Station Eleven Emily St. John Mandel

La Grippe de Géorgie a ravagé le monde en très peu de temps à cause des moyens de transport d’aujourd’hui qui favorisent les contagions sachant que cette grippe s’attrape vite et le temps de survie est très court. Par conséquent, en très peu de temps quasiment toute la population mondiale a disparu.

Uniquement quelques survivants vivent dans un monde coupé des nouvelles technologies, sans Internet, sans moyen de transport (plus de carburants),sans de supermarchés (disparition du monde de la consommation) et un retour à la loi du plus fort (celui qui est armé détient le pouvoir) avec le développement de comportements extrêmes (secte avec des pratiques peu recommandables).

La Symphonie itinérante est un groupe d’artistes (mixte de théâtre et d’orchestre) qui sillonnent des espaces vides ponctués d’îlots de population qui squattent des habitations abandonnées. Malgré la dangerosité d’être sur la route, la passion et la joie des habitants leur donnent du courage pour continuer leur mission : « Survivre n’est pas suffisant ». La capacité de l’homme à s’adapter et à réussir à survivre en se récréant un univers (les passagers coincés à vie dans l’aéroport) montre que l’humanité est fragile face à la nature mais l’espoir est grand.

L’art et, en particulier, le théâtre est au cœur de cet ouvrage avec les premières pages sur la fin d’un artiste Arthur Leander (lien entre tous les personnages du roman) qui meurt sur scène en jouant le Roi Lear, avec la Symphonie itinérante qui joue Shakespeare et/ou Beethoven avec des extraits dans le roman. Quand tout disparaît, l’art permet de rêver et de lier les gens en donnant du plaisir. Belle réflexion sur ce qui reste quand tout ce qui est éphémère ou dépendant des technologies disparaît mais l’idée n’est pas assez développée.

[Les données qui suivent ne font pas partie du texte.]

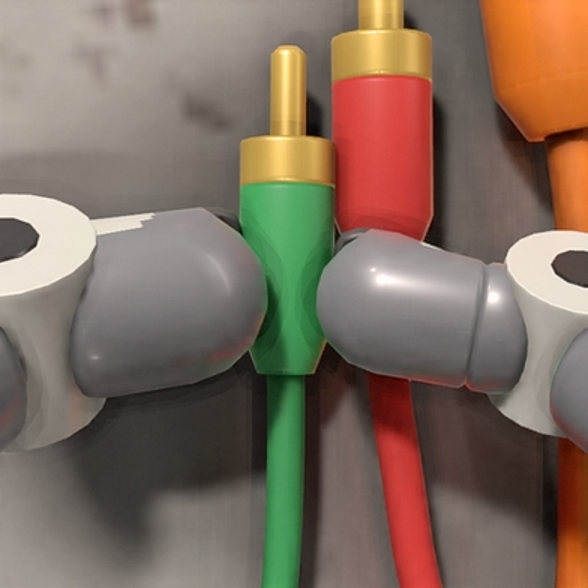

Emily St John Mandel représente les artistes avec un goût amer où les « stars » perdent leurs âmes et leurs raisons de vivre au contact du succès. Un début de réflexion sur la société de consommation et ses travers.

Le lecteur découvre tout au long du roman « Station Eleven » le passé des protagonistes des survivants actuels dont Kristen qui assista au décès d’Arthur Leander et qui possède deux bande-dessinées de « Station Eleven », les deux premiers tomes d’une publication restreinte, qui sera le lien entre plusieurs personnages.

Une nouvelle lecture sur un roman post apocalyptique basé sur des souvenirs réalistes avec la grippe aviaire. D’ailleurs les cent premières pages m’ont semblé très réalistes et la lecture m’a beaucoup accroché malgré un style simple. Cependant, le roman « Station Eleven » est retombé avec des flashbacks sur plusieurs personnages sur leur vies avant/après et les histoires d’amour d’Arthur Leander. La fin est comme un avion qui après une longue descente en chute libre atterri sur la piste en silence sans marquer le lecteur plus que ça.

Début très prometteur mais finalement déçue.

Extrait page 229 : « Vous faites donc une distinction entre changer les personnes et modifier leur comportement. – Bien sûr – Tout est là, dit Dahlia. Je parie que, si vous coachez Dan, il en sortira sans doute bonifié, il s’améliorera sur des points concrets, mais il n’en restera pas moins un pauvre bougre accablé ».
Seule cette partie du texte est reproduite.